RESOURCES FOR PARENTS

Experts say that over 26% of white American Children are overweight, 33% of the nation’s African American and Hispanic children are overweight, and millions of American children are obese. If your child is one of them, there are things you can do now to help your child get on the right path toward a healthy, more active lifestyle. Now is the time, because this is the time in your child’s life that the patterns are set that will last a lifetime.

And there is much a family can do for and with their overweight child beyond going to a summer camp. Here are four simple things any parent can do to make a difference right now. But remember: your child can’t do it alone. Make healthy living and eating a family affair. The support of the entire family is so essential. After all, what’s the worse that can happen, you all get healthier together?

STEP UP

The first thing you can do is get your child walking. Every day, with every step, your child can change their life.
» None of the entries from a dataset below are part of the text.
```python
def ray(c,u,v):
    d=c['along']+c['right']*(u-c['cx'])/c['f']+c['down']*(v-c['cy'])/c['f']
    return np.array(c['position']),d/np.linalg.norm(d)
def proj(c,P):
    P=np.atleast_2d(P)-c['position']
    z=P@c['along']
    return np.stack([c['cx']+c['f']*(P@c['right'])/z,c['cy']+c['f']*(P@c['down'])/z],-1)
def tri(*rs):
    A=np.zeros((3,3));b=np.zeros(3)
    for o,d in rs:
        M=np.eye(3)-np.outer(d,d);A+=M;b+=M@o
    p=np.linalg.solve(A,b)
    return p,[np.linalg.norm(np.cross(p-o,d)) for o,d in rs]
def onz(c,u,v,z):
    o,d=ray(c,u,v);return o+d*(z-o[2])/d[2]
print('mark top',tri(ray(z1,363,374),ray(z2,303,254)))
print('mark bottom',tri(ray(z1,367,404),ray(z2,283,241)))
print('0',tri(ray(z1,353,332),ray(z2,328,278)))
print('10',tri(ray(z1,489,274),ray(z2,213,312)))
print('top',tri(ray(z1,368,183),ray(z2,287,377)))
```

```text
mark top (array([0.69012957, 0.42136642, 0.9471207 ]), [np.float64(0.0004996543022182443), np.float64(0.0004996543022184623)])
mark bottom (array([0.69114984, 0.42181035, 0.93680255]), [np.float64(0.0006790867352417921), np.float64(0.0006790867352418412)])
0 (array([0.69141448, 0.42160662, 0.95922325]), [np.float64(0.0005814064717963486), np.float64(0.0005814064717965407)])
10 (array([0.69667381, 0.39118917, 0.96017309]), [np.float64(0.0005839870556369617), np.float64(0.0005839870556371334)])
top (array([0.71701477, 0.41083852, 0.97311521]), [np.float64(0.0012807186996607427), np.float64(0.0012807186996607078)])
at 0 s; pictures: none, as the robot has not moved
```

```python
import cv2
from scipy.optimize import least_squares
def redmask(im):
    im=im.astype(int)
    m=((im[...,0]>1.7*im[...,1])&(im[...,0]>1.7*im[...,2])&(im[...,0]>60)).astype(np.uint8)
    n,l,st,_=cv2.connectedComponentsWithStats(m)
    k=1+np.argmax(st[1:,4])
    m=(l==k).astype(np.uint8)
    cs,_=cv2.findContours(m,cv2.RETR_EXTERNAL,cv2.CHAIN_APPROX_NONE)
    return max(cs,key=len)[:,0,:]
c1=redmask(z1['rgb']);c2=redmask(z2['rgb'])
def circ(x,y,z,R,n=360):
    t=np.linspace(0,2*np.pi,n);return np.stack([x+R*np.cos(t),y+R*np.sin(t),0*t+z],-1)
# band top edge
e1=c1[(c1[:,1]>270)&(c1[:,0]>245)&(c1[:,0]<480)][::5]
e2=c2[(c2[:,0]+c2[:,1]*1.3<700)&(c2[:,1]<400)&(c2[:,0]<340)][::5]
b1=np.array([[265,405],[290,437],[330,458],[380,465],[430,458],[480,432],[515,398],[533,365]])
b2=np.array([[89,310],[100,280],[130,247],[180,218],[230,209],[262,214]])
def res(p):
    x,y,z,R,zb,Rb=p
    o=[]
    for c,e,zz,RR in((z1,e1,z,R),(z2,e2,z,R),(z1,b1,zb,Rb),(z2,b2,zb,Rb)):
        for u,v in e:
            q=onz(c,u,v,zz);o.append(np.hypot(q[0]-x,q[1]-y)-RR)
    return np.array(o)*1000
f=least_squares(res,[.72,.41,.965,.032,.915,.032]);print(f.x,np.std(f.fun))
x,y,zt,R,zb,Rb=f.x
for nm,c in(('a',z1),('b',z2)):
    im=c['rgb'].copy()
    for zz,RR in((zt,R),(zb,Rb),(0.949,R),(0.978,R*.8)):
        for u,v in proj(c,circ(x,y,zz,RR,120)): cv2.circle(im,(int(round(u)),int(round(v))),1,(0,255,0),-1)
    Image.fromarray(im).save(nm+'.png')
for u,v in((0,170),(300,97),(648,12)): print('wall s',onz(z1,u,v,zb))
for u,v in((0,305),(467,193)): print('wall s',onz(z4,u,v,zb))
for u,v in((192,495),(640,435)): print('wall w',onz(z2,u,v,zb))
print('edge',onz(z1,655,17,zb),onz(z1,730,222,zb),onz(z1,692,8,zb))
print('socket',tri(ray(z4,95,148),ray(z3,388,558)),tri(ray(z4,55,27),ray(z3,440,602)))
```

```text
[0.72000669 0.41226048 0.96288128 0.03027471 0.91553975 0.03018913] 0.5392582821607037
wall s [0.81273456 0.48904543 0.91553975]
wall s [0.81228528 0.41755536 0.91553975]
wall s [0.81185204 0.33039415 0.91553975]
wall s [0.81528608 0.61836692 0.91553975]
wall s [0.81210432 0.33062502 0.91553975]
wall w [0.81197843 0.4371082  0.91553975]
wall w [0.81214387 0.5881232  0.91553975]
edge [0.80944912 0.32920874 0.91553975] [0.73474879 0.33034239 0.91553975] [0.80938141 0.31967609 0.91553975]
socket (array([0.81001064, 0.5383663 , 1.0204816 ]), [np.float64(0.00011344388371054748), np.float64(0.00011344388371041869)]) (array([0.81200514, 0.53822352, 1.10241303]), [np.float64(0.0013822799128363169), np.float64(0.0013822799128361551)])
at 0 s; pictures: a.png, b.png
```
The best way to make walking a lifestyle, and not just a way to get from the sofa to the refrigerator, is for your child to wear a pedometer every day. The pedometer keeps count of every step your child takes. Then you can simply set goals for how many steps to take every day. And you can impose a simple rule: no television or computer games, for instance, until they’ve stepped up and met their goal.
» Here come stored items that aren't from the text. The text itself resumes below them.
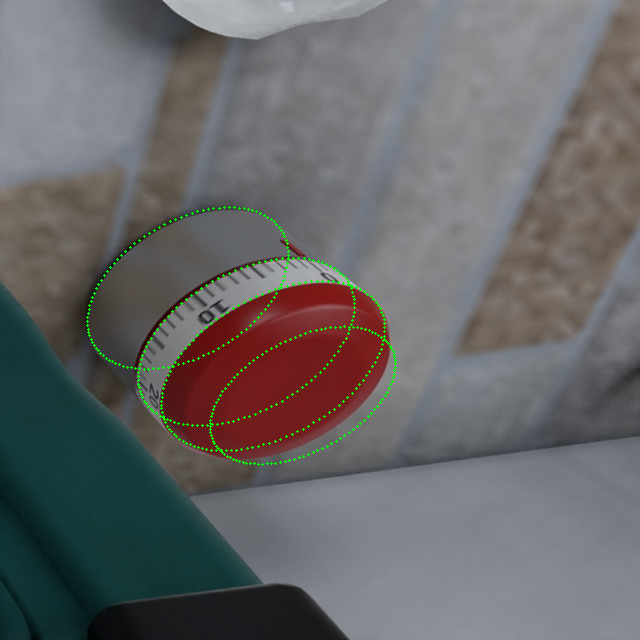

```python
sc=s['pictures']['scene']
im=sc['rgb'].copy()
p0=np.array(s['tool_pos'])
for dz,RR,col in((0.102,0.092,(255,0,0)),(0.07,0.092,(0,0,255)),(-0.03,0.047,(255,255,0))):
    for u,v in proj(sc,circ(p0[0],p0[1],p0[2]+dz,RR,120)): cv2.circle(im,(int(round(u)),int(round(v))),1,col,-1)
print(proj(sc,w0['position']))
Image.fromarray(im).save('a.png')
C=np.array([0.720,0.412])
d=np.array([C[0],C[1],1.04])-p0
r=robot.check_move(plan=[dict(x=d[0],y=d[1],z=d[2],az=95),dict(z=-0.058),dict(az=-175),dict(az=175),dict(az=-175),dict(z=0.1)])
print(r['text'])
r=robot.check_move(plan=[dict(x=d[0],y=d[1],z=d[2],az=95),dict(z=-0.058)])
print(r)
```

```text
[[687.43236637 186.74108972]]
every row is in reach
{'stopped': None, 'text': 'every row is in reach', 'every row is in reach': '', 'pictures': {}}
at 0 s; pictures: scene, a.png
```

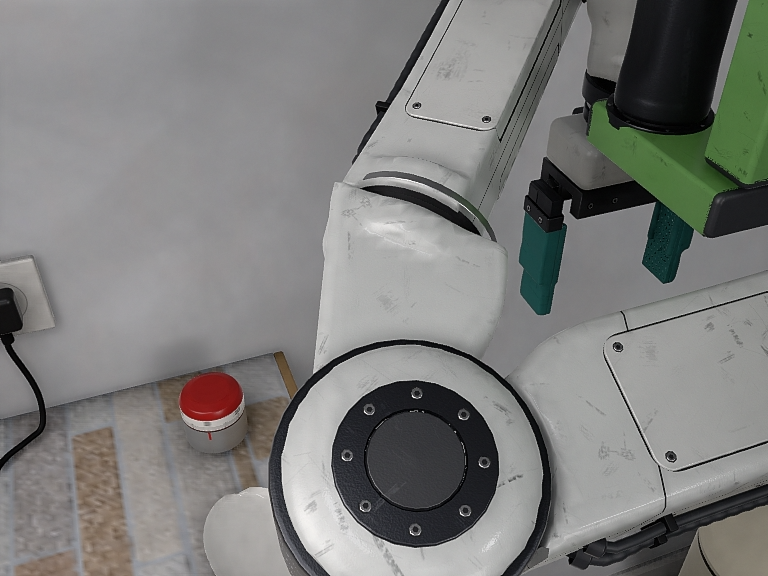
You can buy a pedometer at any sporting goods store, or you can buy one online. Buy one for your child…and maybe one for yourself, so you can set an example.

SNACK DOWN

Snacks are forbidden, right? Wrong. It’s simply impossible to keep a child from ever snacking. But for too many children, snacks turn into full-blown meals chock full of unhealthy fats, starches, salt and sugar. How do you keep a child from snacking their way through a whole day’s calories? Control the portion size.
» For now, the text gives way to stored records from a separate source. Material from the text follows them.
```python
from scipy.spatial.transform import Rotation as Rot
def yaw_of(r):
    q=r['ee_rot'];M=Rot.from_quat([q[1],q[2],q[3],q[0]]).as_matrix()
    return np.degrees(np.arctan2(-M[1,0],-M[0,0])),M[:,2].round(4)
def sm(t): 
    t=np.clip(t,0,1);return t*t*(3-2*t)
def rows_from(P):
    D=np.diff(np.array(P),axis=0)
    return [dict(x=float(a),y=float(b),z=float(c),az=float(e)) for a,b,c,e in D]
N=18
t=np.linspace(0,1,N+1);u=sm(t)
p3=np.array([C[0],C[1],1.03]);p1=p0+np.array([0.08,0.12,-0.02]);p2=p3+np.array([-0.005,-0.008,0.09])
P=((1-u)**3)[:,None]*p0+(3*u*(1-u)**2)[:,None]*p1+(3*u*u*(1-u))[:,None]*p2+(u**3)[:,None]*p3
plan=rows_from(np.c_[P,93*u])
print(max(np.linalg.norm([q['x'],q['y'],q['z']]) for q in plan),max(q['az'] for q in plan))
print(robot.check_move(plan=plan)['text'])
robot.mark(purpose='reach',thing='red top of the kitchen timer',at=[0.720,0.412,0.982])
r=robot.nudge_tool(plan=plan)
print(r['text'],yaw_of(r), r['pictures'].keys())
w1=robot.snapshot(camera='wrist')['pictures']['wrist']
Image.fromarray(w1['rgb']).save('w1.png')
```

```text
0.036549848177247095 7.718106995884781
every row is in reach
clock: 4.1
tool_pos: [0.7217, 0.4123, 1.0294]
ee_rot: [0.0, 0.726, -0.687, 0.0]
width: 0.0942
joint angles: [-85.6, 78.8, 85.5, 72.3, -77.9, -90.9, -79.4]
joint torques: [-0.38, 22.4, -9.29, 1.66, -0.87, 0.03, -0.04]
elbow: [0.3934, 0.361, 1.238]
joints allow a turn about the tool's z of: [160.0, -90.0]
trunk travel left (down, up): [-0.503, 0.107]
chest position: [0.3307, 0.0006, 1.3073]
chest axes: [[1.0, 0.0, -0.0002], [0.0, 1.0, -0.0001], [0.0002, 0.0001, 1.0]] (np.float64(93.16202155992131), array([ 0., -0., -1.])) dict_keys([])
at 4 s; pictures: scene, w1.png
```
A good friend to Louie’s Kids, Tracy Adler, has invented the YumYum Dish. It’s a great 4 ounce dish your child will love. They can fill it up with their favorite snack, but when the bowl is empty, snack time is over. That sure beats your child sitting down with a bag of chips and bingeing their way through half of it before they even know it. It’s a tool that can work for all of us.

BE A ROLE MODEL

You are the most important influence on your child. You can do many things to help your children develop healthy eating habits for life. Offering a variety of foods helps children get the nutrients they need from every food group. They will also be more likely to try new foods and to like more foods. When children develop a taste for many types of foods, it’s easier to plan family meals. Cook together, eat together, talk together, and make mealtime a family time —if your child’s eating multiple helpings of food, and you’re there to watch, it’s a ripe opportunity for you to ask how their day was -is school going okay or “pick a subject and let’s talk!”

TAKE A WALK

This is an excerpt from an amazing book written by Richard Louv. Mr. Louv is the author of seven books that deal with family, nature and the community. Mr. Louv is a columnist with the San Diego Union-Tribune and has written for magazines and newspapers as well. This is a startling look at what’s wrong with a culture of kids getting bigger by the minute. There are studies that suggest just 2 additional 20 minute walks, added to your daily regmen of some kind; each week constitutes 10 pounds of weight loss in 6 weeks. Read on and get moving!

“I like to play indoors better ’cause that’s where all the electrical outlets are,” reports a fourth grader. But it’s not only computers, television, and video games that are keeping kids inside. It’s also their parents’ fears of traffic, strangers, Lyme disease, and West Nile virus; their schools’ emphasis on more and more homework; their structured schedules; and their lack of access to natural areas. Local governments, neighborhood associations, and even organizations devoted to the outdoors are placing legal and regulatory constraints on many wild spaces, sometimes making natural play a crime.

As children’s connections to nature diminish and the social, psychological, and spiritual implications become apparent, new research shows that nature can offer powerful therapy for such maladies as depression, obesity, and attention deficit disorder. Environment-based education dramatically improves standardized test scores and grade-point averages and develops skills in problem solving, critical thinking, and decision making. Anecdotal evidence strongly suggests that childhood experiences in nature stimulate creativity.